For anyone unfamiliar, the Law Society states that green leases require both landlord and tenant “to manage and reduce the environmental impact of a property by way of improvements”. In other words, a building needs a two-way relationship – and if you are aspiring to deliver sustainability as an investor, you cannot do so without the support of the occupier.
It is encouraging that we are at this point, but we should not let down our guard, and improvement should always be top of our collective agendas. So, how do we keep the momentum going?
Rethinking leases
For a start, we could evolve our understanding from “green” to “responsible” by broadening its remit to encompass social value, mirroring the direction in which occupiers and local authorities are headed. What would such a lease option look like?
We think it is relatively straightforward. We take the model of the green lease – where tenants examine how they intend to use their spaces and commit to a certain level of sustainability efforts – and apply it to social value.
The fact that green leases have already brought occupiers on board with making absolute commitments means much of the heavy lifting has already been done. And social attitudes have also primed occupiers for these conversations: like those of us in the real estate industry, the next generation of occupiers are already looking for ways to improve their social impact.
These organisations have their own EDI commitments to grapple with, often driven by talent recruitment and retention goals. If we can offer a way at the start to make a serious contribution to that, why wouldn’t both parties go for it?
In practical terms, this might look like working up an agreement where a certain percentage of service charge or revenue from amenity spaces goes towards a social fund supporting local charities and schools. Such a base for a building would live on long after contractor and developer involvement has ended.
This brings us to another well-known three-letter acronym: ESG. At BGO, we try to work by the maxim that the “E” is easy, and the “G” is a given, but the “S” is sophisticated.
We have long been committed to getting that “S” right, in both our company outlook and our projects. To do so, we consistently return to what we have learnt in our environmental sustainability efforts.
Web of support
Take our flagship London project, 105 Victoria Street, where we were an early adopter of a whole-life carbon cycle assessment to ensure we were delivering the most environmentally sustainable building we could – we then applied that same concept to the social value.
The building won’t complete until 2026, but our “whole-life” social value strategy for it has been in place and gaining momentum for five years.

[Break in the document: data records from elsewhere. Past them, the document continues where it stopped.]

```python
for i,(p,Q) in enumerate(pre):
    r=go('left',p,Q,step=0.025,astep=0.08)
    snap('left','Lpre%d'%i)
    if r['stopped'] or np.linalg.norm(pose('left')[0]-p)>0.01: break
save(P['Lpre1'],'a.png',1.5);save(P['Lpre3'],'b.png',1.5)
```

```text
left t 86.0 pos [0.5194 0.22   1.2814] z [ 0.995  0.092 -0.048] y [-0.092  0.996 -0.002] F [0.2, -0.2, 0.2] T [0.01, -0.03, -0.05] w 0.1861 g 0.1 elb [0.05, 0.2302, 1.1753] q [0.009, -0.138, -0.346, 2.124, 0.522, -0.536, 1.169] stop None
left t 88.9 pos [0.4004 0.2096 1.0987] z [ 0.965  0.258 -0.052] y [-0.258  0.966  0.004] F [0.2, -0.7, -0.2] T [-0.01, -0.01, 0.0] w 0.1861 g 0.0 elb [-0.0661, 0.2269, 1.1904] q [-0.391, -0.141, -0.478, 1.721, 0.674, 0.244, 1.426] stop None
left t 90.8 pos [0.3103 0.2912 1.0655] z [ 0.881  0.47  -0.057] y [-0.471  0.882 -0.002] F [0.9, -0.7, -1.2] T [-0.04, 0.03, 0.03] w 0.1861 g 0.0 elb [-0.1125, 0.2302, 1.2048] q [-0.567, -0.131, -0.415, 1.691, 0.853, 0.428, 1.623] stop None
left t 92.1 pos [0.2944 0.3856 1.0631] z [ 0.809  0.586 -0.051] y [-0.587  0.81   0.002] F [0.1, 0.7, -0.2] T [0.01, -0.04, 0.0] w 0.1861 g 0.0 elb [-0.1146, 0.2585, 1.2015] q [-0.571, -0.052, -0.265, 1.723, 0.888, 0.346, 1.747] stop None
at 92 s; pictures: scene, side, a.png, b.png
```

Working with all our delivery partners, our Social Value Charter means we are committed to supporting a range of Westminster charities through initiatives that are innovative and relevant to the local community.
The aim is that once the contractor has completed the project and the ink has dried on every occupier agreement, collaboration remains – tenants and landlord together support the charter with their time, resources and finances. This will create a strong community-based web of support for the area, fostering a genuine connection between those who live and work in it.
Strong relationships
Our approach is not without its challenges; for one thing, it is time-intensive for all partners involved. But for us, one thing is abundantly clear – the relationship between landlord and occupier is crucial to making progress.
From an investor point of view, look at things in the round, and consider both your own portfolio and the building in its holistic context. For the occupier, it’s a win-win situation. They end up running a business in a building that reflects their values and draws top talent because of it.
Perhaps in the future we will drop the adjective and they will just be “leases”, with collaborative environmental and social sustainability baked in. I would certainly welcome that. But until then, let’s move with the times and aim for “responsible” leases as much as during development.
That’s when the real change will happen.